The sight of the mirror in her hands makes a quaver of apprehension trail down my spine. But I square my shoulder, trying to feel resolute. “I have to speak with him, Camille. I have to find out what’s gone wrong before it gets worse.”

She sighs grimly, “Yes. I know. I would still like to run away, though.”

We exchange a fleeting, helpless look, then continue on in silence. The cave is ahead, a dark mouth in the shadowed edge of the cliff. The tide is low, the sea a distant murmur beyond the beach. As we pass through the arched entrance to the grotto, the air turns cool. The stone floor is as smooth as polished marble.

Camille casts me a veiled glance. “Sometimes I wish we were still children, and the three of us were all friends the way we used to be. The way it was before I went away to Trieste. I’ve missed you so much, Lacrimosa.”

Her words are like a ribbon, one end in her hand, the other end knotted around my heart. She’s tied back her hair with one of my barrettes, and this small detail, along with her fatigue-shadowed eyes, her crumpled, slept-in clothes, makes me feel warm with longing. Even like this, tired and worried, Camille is beautiful. The same aquiline features that make Alastair so severe are, on her, an ethereal kind of loveliness. She’s all watercolor hues, pastel rose and lilac.

“I missed you, too,” I murmur, my face gone hot. “I wanted to write you letters but Alastair said it wasn’t allowed.”

“Ugh, that place. No letters allowed at Beauvoir Academy except from your family. Father only wrote to scold me when I failed mymathematics exams, or to remind me to behave.

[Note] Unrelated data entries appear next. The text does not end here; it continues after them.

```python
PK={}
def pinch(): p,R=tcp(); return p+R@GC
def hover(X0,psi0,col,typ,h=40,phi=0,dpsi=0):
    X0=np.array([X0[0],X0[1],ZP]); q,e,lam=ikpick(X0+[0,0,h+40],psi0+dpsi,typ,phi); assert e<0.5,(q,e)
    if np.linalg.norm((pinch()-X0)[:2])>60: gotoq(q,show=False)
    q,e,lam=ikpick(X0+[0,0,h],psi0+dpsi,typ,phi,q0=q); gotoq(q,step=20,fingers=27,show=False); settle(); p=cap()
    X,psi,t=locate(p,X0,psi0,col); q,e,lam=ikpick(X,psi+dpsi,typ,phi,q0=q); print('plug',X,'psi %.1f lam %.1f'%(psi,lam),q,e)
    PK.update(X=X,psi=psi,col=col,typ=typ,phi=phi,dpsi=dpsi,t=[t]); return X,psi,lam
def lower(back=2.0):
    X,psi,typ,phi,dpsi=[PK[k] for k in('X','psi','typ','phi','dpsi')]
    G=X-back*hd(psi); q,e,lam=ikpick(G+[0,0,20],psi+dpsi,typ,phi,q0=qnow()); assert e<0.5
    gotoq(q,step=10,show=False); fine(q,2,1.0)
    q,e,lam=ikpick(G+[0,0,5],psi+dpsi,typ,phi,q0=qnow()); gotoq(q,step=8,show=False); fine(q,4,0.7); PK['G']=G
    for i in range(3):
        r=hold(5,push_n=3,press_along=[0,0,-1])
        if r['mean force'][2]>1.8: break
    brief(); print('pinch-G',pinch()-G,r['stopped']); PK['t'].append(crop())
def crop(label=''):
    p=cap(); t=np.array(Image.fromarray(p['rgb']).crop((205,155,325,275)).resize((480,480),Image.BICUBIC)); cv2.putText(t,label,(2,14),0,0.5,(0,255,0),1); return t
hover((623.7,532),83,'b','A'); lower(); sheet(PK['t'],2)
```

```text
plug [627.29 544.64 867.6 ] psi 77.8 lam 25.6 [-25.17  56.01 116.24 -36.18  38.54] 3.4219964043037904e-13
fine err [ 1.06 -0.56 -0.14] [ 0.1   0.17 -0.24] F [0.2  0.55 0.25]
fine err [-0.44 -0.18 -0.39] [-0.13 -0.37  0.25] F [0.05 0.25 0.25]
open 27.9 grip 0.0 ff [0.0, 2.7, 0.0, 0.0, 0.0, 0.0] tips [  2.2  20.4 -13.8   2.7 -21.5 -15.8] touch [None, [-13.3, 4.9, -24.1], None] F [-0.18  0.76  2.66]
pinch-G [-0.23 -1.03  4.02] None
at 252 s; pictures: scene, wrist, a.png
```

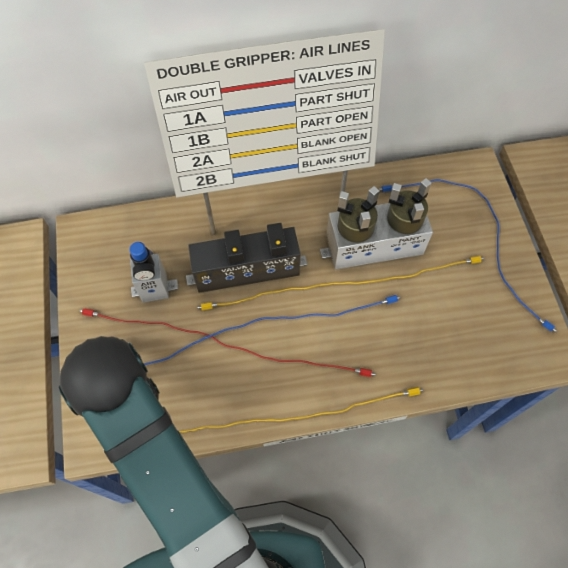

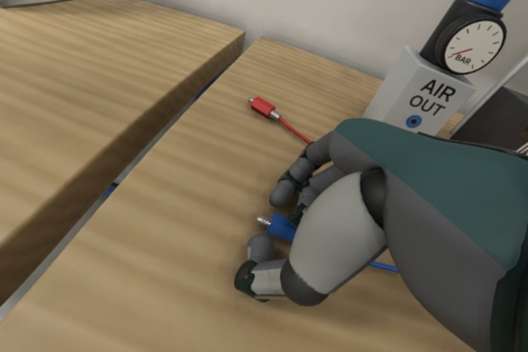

At least Alastair sent nicer things. I asked him about you once. He mailed a drawing of the sea and a quote from his favorite poem.”

I laugh, though it’s bittersweet, remembering the in-between time when Camille was gone but Alastair was still my friend. “What did the poem say?”

“I don’t know. It was in Tharnish.”

I start to laugh harder, and Camille laughs, too. Then she reaches for my hand, clasps it between her own. My stomach flutters. She raises my hand to her lips, her eyes alight with fierce protectiveness, all zealous flame, and kisses my knuckles. “I won’t let Therion steal you. I promise.”

A hot shiver traces up the inside of my wrist, as though she’s whispered the words across my skin. I want to curl against her, let that fierceness cover me like golden armor. I’m so drawn to Camille, but it feels like danger. I know what it means—this longing, this wanting. How letting someone close means to lay your throat bare.

I want to trust Camille. I don’t want to be afraid of her in this way.

We go to the altar, our hands still clasped. The cool, dim light illuminates the velvet cloth and scattered shells. I find a box of matches, strike one, light both candles in their iron holders. Camille unwraps the mirror and sets it down.

We each drink from the flask of chthonic liquor. As I watch her swallow, I think about how the last time we were here, she kissed me. I stare for too long at her mouth, the way she licks away the indigo stain from her lips.

I’m so grateful she is here with me.